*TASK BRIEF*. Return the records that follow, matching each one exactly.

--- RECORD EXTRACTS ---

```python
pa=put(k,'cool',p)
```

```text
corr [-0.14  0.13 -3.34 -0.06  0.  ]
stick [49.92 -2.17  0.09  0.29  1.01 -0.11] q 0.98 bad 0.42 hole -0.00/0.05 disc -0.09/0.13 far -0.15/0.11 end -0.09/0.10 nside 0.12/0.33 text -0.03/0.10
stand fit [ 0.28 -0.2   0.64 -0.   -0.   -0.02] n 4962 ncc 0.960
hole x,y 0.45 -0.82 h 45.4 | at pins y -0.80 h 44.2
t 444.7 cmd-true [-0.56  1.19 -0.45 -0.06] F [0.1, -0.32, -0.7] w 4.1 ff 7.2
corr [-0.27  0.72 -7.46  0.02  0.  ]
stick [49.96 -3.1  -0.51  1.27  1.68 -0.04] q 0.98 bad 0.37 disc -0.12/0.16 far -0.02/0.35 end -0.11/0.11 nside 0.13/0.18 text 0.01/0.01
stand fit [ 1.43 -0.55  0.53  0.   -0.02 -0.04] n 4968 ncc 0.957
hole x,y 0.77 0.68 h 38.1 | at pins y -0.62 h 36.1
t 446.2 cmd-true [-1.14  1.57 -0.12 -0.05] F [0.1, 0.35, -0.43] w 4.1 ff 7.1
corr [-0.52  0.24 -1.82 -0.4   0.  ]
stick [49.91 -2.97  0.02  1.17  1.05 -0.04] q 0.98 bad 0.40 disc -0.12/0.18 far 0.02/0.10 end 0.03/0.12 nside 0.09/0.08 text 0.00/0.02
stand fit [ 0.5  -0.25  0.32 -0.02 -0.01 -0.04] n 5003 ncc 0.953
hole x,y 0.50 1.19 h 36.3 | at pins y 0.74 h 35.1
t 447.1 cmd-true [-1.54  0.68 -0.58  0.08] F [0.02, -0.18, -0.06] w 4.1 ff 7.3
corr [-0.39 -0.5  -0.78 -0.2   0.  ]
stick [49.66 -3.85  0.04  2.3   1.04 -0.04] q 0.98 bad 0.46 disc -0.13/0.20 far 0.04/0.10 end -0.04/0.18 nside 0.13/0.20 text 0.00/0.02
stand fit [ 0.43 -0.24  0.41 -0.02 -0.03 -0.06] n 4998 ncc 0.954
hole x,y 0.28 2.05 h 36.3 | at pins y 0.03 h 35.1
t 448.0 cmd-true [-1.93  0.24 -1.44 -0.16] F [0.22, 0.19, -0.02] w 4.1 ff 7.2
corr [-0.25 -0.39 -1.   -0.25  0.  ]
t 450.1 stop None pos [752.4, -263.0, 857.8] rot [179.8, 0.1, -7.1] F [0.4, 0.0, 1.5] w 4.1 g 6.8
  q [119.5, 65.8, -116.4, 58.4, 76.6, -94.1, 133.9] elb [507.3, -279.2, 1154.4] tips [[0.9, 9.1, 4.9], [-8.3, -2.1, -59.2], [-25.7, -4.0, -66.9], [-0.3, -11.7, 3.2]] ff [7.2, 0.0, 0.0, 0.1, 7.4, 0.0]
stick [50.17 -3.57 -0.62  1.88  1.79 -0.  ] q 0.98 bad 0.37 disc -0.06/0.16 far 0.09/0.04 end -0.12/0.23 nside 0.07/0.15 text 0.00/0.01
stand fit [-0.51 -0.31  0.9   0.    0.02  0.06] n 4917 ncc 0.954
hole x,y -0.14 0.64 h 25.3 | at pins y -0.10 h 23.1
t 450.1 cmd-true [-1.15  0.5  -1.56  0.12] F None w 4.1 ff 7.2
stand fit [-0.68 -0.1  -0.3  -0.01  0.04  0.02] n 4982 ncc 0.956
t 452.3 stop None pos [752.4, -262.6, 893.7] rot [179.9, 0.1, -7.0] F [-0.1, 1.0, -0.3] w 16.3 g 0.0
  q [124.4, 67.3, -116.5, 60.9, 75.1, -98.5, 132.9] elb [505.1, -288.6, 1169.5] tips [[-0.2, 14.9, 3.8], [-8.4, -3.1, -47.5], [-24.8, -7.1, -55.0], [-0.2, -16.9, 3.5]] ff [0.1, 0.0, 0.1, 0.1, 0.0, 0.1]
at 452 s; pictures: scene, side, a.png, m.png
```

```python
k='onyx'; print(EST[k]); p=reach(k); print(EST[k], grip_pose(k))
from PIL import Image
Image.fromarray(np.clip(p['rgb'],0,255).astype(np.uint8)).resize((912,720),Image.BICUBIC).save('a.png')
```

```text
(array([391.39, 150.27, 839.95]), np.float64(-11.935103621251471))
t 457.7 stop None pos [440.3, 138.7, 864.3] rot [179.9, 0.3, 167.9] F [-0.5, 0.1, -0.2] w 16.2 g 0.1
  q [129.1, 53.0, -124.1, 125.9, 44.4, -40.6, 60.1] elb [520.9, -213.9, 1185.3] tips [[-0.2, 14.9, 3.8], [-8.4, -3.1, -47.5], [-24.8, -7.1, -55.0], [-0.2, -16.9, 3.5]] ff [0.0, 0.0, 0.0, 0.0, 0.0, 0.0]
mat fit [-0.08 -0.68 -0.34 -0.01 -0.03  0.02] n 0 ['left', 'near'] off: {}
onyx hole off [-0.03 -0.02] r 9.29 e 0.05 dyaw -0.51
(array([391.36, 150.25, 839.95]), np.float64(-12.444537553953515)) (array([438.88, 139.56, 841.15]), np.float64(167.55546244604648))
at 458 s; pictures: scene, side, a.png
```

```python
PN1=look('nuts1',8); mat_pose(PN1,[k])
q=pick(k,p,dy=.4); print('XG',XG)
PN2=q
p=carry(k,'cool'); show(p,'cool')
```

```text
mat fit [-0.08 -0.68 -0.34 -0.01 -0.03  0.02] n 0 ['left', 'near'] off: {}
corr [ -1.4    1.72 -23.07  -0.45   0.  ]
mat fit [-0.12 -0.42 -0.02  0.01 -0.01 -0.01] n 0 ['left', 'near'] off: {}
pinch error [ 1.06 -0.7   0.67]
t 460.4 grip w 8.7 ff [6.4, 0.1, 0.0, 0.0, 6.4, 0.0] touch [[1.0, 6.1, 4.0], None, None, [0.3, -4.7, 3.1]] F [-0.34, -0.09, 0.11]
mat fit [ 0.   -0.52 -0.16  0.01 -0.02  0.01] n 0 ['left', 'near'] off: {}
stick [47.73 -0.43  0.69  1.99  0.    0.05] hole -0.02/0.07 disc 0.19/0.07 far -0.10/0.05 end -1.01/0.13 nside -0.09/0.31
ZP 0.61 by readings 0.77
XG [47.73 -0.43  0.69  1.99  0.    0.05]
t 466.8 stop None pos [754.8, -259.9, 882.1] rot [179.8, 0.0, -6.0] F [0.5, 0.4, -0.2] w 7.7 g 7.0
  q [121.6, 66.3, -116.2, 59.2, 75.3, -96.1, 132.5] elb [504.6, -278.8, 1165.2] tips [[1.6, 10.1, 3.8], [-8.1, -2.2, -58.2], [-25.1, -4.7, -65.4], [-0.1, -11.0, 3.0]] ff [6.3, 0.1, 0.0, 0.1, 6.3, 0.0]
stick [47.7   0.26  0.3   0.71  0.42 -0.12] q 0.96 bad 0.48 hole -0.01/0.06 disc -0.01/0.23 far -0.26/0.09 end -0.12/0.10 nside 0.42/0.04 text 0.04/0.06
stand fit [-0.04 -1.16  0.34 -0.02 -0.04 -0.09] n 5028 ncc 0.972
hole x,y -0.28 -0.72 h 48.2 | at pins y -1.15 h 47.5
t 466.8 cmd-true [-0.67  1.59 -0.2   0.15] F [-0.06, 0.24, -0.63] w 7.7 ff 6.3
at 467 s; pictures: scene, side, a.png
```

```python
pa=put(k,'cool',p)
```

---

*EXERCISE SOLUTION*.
```python
pa=put(k,'cool',p)
```

```text
corr [-0.14  0.13 -3.34 -0.06  0.  ]
stick [49.92 -2.17  0.09  0.29  1.01 -0.11] q 0.98 bad 0.42 hole -0.00/0.05 disc -0.09/0.13 far -0.15/0.11 end -0.09/0.10 nside 0.12/0.33 text -0.03/0.10
stand fit [ 0.28 -0.2   0.64 -0.   -0.   -0.02] n 4962 ncc 0.960
hole x,y 0.45 -0.82 h 45.4 | at pins y -0.80 h 44.2
t 444.7 cmd-true [-0.56  1.19 -0.45 -0.06] F [0.1, -0.32, -0.7] w 4.1 ff 7.2
corr [-0.27  0.72 -7.46  0.02  0.  ]
stick [49.96 -3.1  -0.51  1.27  1.68 -0.04] q 0.98 bad 0.37 disc -0.12/0.16 far -0.02/0.35 end -0.11/0.11 nside 0.13/0.18 text 0.01/0.01
stand fit [ 1.43 -0.55  0.53  0.   -0.02 -0.04] n 4968 ncc 0.957
hole x,y 0.77 0.68 h 38.1 | at pins y -0.62 h 36.1
t 446.2 cmd-true [-1.14  1.57 -0.12 -0.05] F [0.1, 0.35, -0.43] w 4.1 ff 7.1
corr [-0.52  0.24 -1.82 -0.4   0.  ]
stick [49.91 -2.97  0.02  1.17  1.05 -0.04] q 0.98 bad 0.40 disc -0.12/0.18 far 0.02/0.10 end 0.03/0.12 nside 0.09/0.08 text 0.00/0.02
stand fit [ 0.5  -0.25  0.32 -0.02 -0.01 -0.04] n 5003 ncc 0.953
hole x,y 0.50 1.19 h 36.3 | at pins y 0.74 h 35.1
t 447.1 cmd-true [-1.54  0.68 -0.58  0.08] F [0.02, -0.18, -0.06] w 4.1 ff 7.3
corr [-0.39 -0.5  -0.78 -0.2   0.  ]
stick [49.66 -3.85  0.04  2.3   1.04 -0.04] q 0.98 bad 0.46 disc -0.13/0.20 far 0.04/0.10 end -0.04/0.18 nside 0.13/0.20 text 0.00/0.02
stand fit [ 0.43 -0.24  0.41 -0.02 -0.03 -0.06] n 4998 ncc 0.954
hole x,y 0.28 2.05 h 36.3 | at pins y 0.03 h 35.1
t 448.0 cmd-true [-1.93  0.24 -1.44 -0.16] F [0.22, 0.19, -0.02] w 4.1 ff 7.2
corr [-0.25 -0.39 -1.   -0.25  0.  ]
t 450.1 stop None pos [752.4, -263.0, 857.8] rot [179.8, 0.1, -7.1] F [0.4, 0.0, 1.5] w 4.1 g 6.8
  q [119.5, 65.8, -116.4, 58.4, 76.6, -94.1, 133.9] elb [507.3, -279.2, 1154.4] tips [[0.9, 9.1, 4.9], [-8.3, -2.1, -59.2], [-25.7, -4.0, -66.9], [-0.3, -11.7, 3.2]] ff [7.2, 0.0, 0.0, 0.1, 7.4, 0.0]
stick [50.17 -3.57 -0.62  1.88  1.79 -0.  ] q 0.98 bad 0.37 disc -0.06/0.16 far 0.09/0.04 end -0.12/0.23 nside 0.07/0.15 text 0.00/0.01
stand fit [-0.51 -0.31  0.9   0.    0.02  0.06] n 4917 ncc 0.954
hole x,y -0.14 0.64 h 25.3 | at pins y -0.10 h 23.1
t 450.1 cmd-true [-1.15  0.5  -1.56  0.12] F None w 4.1 ff 7.2
stand fit [-0.68 -0.1  -0.3  -0.01  0.04  0.02] n 4982 ncc 0.956
t 452.3 stop None pos [752.4, -262.6, 893.7] rot [179.9, 0.1, -7.0] F [-0.1, 1.0, -0.3] w 16.3 g 0.0
  q [124.4, 67.3, -116.5, 60.9, 75.1, -98.5, 132.9] elb [505.1, -288.6, 1169.5] tips [[-0.2, 14.9, 3.8], [-8.4, -3.1, -47.5], [-24.8, -7.1, -55.0], [-0.2, -16.9, 3.5]] ff [0.1, 0.0, 0.1, 0.1, 0.0, 0.1]
at 452 s; pictures: scene, side, a.png, m.png
```

```python
k='onyx'; print(EST[k]); p=reach(k); print(EST[k], grip_pose(k))
from PIL import Image
Image.fromarray(np.clip(p['rgb'],0,255).astype(np.uint8)).resize((912,720),Image.BICUBIC).save('a.png')
```

```text
(array([391.39, 150.27, 839.95]), np.float64(-11.935103621251471))
t 457.7 stop None pos [440.3, 138.7, 864.3] rot [179.9, 0.3, 167.9] F [-0.5, 0.1, -0.2] w 16.2 g 0.1
  q [129.1, 53.0, -124.1, 125.9, 44.4, -40.6, 60.1] elb [520.9, -213.9, 1185.3] tips [[-0.2, 14.9, 3.8], [-8.4, -3.1, -47.5], [-24.8, -7.1, -55.0], [-0.2, -16.9, 3.5]] ff [0.0, 0.0, 0.0, 0.0, 0.0, 0.0]
mat fit [-0.08 -0.68 -0.34 -0.01 -0.03  0.02] n 0 ['left', 'near'] off: {}
onyx hole off [-0.03 -0.02] r 9.29 e 0.05 dyaw -0.51
(array([391.36, 150.25, 839.95]), np.float64(-12.444537553953515)) (array([438.88, 139.56, 841.15]), np.float64(167.55546244604648))
at 458 s; pictures: scene, side, a.png
```

```python
PN1=look('nuts1',8); mat_pose(PN1,[k])
q=pick(k,p,dy=.4); print('XG',XG)
PN2=q
p=carry(k,'cool'); show(p,'cool')
```

```text
mat fit [-0.08 -0.68 -0.34 -0.01 -0.03  0.02] n 0 ['left', 'near'] off: {}
corr [ -1.4    1.72 -23.07  -0.45   0.  ]
mat fit [-0.12 -0.42 -0.02  0.01 -0.01 -0.01] n 0 ['left', 'near'] off: {}
pinch error [ 1.06 -0.7   0.67]
t 460.4 grip w 8.7 ff [6.4, 0.1, 0.0, 0.0, 6.4, 0.0] touch [[1.0, 6.1, 4.0], None, None, [0.3, -4.7, 3.1]] F [-0.34, -0.09, 0.11]
mat fit [ 0.   -0.52 -0.16  0.01 -0.02  0.01] n 0 ['left', 'near'] off: {}
stick [47.73 -0.43  0.69  1.99  0.    0.05] hole -0.02/0.07 disc 0.19/0.07 far -0.10/0.05 end -1.01/0.13 nside -0.09/0.31
ZP 0.61 by readings 0.77
XG [47.73 -0.43  0.69  1.99  0.    0.05]
t 466.8 stop None pos [754.8, -259.9, 882.1] rot [179.8, 0.0, -6.0] F [0.5, 0.4, -0.2] w 7.7 g 7.0
  q [121.6, 66.3, -116.2, 59.2, 75.3, -96.1, 132.5] elb [504.6, -278.8, 1165.2] tips [[1.6, 10.1, 3.8], [-8.1, -2.2, -58.2], [-25.1, -4.7, -65.4], [-0.1, -11.0, 3.0]] ff [6.3, 0.1, 0.0, 0.1, 6.3, 0.0]
stick [47.7   0.26  0.3   0.71  0.42 -0.12] q 0.96 bad 0.48 hole -0.01/0.06 disc -0.01/0.23 far -0.26/0.09 end -0.12/0.10 nside 0.42/0.04 text 0.04/0.06
stand fit [-0.04 -1.16  0.34 -0.02 -0.04 -0.09] n 5028 ncc 0.972
hole x,y -0.28 -0.72 h 48.2 | at pins y -1.15 h 47.5
t 466.8 cmd-true [-0.67  1.59 -0.2   0.15] F [-0.06, 0.24, -0.63] w 7.7 ff 6.3
at 467 s; pictures: scene, side, a.png
```

```python
pa=put(k,'cool',p)
```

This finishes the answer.